Former Ohio House Speaker Set To Go on Trial Soon

( – In July 2020, US Attorney for the Southern District of Ohio David DeVillers joined FBI Special Agent in Charge Chris Hoffman to announce the criminal charges filed against Ohio House Speaker Larry Householder (R) and four others. Authorities accused the group of conspiracy to participate in the conduct of an enterprise’s affairs through racketeering activity. That offense can include crimes like murder, kidnapping, extortion, and bribery. Two and a half years later, the trial is starting.

The case against Householder, slated to start this week, centers around a $60-million bribery scheme. According to the indictment, the former lawmaker accepted a payout from an energy company in exchange for his help in passing House Bill 6. The legislation was essentially a $1-million bailout for two nuclear power plants.

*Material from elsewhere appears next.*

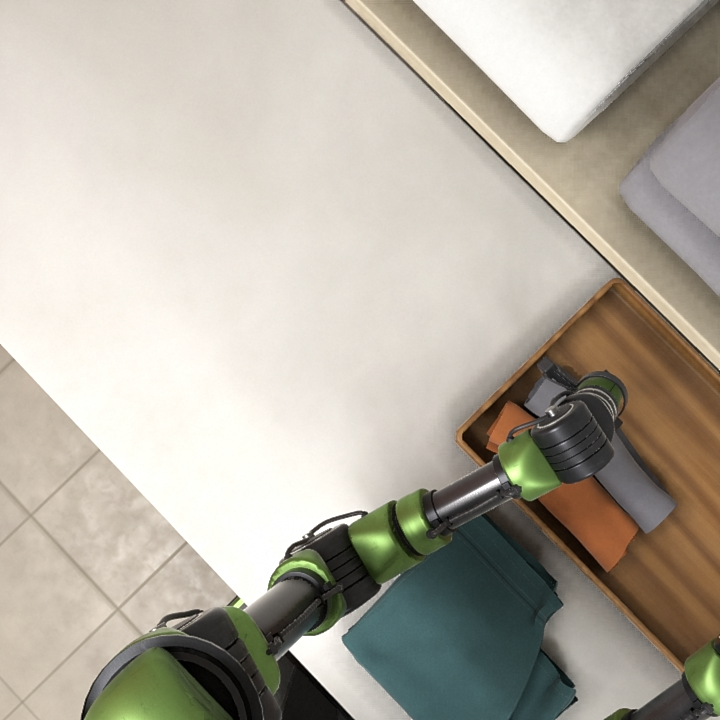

Householder didn’t accept the money directly, however. Instead, he allegedly set up a dummy corporation called Generation Now to launder the funds over the course of three years. That money, authorities say, was then funneled to the Ohio politician. USA Today noted that court documents accused Householder of directing at least $1 million from the phony business to launch negative ads against his opponents so he could become speaker of the House and ensure the passage of the House bill — as promised.

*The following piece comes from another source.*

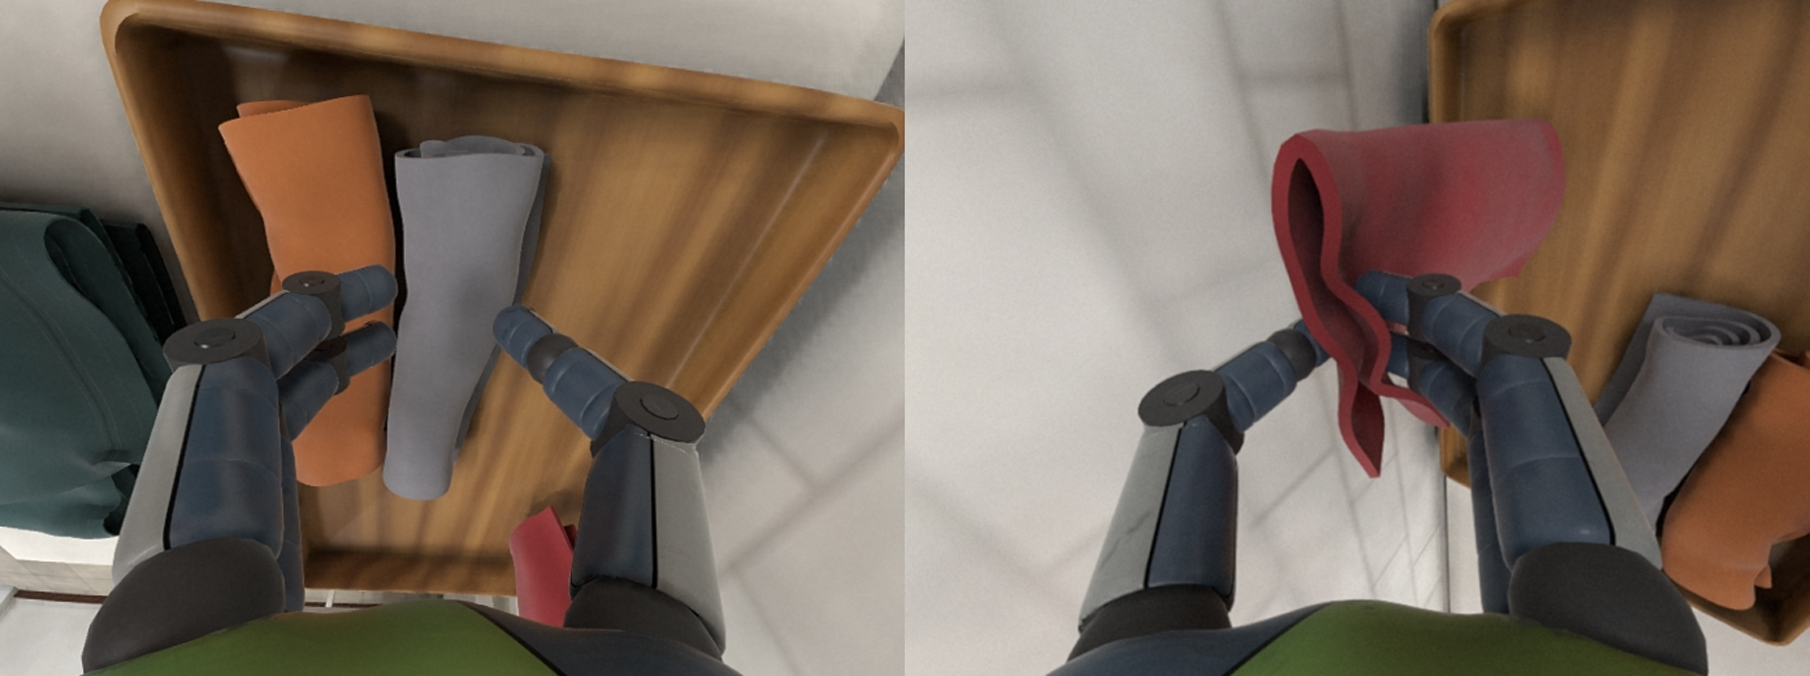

Following his indictment, members of the Ohio House expelled the former Ohio speaker. His removal from power was the first time the state’s lower chamber made such a move in well over a century. Fox News reported Householder’s attorneys plan to argue that there was no nefarious scheme, alleging the transaction was simply standard practice in politics.

Prosecutors have a different view. They believe Householder’s actions rise to the level of illegal racketeering, and the lawyers plan to use emails, texts, phone calls, documents, and witness testimony to prove their case. If convicted, the former politician could face up to 20 years behind bars.